I came across a very sobering article on self driving cars and the challanges that are facing them along with comments by the movers and shakers in the automotive and technology industries. Looks like Volvo's promise to have 100 self driving cars given to a select group of citizens to use by 2017 has failed. Note their new timeline and comments by other manufacturers.
https://www.wired.com/story/self-driving-cars-challenges/
Excerpt:
This is the most honest writeup on the topic I've seen so far. I think most discussion on autonomous cars has been 90% hype so far. There are significant technological challenges, nevermind the HUGE societal, legal, moral, and ethical challenges required, which I believe will doom autonomous cars. I think it far more likely that more driver-assists will trickle down to luxury cars.
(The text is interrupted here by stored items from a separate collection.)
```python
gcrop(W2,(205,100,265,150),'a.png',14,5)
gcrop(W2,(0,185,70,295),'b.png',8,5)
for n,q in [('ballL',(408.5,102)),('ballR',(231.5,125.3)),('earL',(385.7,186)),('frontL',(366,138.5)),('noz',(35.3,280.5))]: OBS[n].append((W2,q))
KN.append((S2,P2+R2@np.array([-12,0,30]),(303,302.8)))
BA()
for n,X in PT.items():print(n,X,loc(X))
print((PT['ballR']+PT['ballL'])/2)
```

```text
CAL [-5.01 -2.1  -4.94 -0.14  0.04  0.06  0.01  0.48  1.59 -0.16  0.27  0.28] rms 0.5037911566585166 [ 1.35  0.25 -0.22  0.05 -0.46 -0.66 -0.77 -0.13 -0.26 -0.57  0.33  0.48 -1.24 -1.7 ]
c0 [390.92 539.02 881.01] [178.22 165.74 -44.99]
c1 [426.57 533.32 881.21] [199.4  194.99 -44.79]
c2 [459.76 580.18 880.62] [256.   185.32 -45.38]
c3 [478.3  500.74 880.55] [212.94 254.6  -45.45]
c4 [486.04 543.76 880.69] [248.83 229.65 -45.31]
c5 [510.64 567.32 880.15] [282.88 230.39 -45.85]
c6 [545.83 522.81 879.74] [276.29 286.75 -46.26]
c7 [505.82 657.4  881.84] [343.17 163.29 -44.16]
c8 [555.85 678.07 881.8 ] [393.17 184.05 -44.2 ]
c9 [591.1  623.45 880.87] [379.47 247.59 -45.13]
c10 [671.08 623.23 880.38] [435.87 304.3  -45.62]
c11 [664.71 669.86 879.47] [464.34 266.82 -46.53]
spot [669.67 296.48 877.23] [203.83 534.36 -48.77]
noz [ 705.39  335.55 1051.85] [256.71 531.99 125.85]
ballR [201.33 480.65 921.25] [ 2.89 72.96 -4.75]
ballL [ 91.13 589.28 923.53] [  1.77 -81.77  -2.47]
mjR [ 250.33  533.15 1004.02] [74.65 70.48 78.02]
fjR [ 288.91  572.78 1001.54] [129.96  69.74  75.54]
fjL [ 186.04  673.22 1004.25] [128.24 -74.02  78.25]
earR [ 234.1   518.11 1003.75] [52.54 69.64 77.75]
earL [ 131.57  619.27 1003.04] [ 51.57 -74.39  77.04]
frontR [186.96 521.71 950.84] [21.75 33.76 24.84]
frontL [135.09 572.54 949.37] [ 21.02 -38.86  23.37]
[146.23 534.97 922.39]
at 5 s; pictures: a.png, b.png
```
IMO, the key to fully autonomous vehicles will be infrastructural support: IOT-enabled road signs, curbs, and insane levels of redundant communications to enable ad hoc vehicles-to-vehicles negotiations. But such infrastructural support will be very expensive to deploy and maintain.

Another way to ease the transition is to use 2d barcodes on road features such as signs, bridges, pedestrian crossings, etcetera. This will reduce the image processing workload and free up resources for things which can not be encoded graphically. It would also be way cheaper than robust IOT enabled infrastructure.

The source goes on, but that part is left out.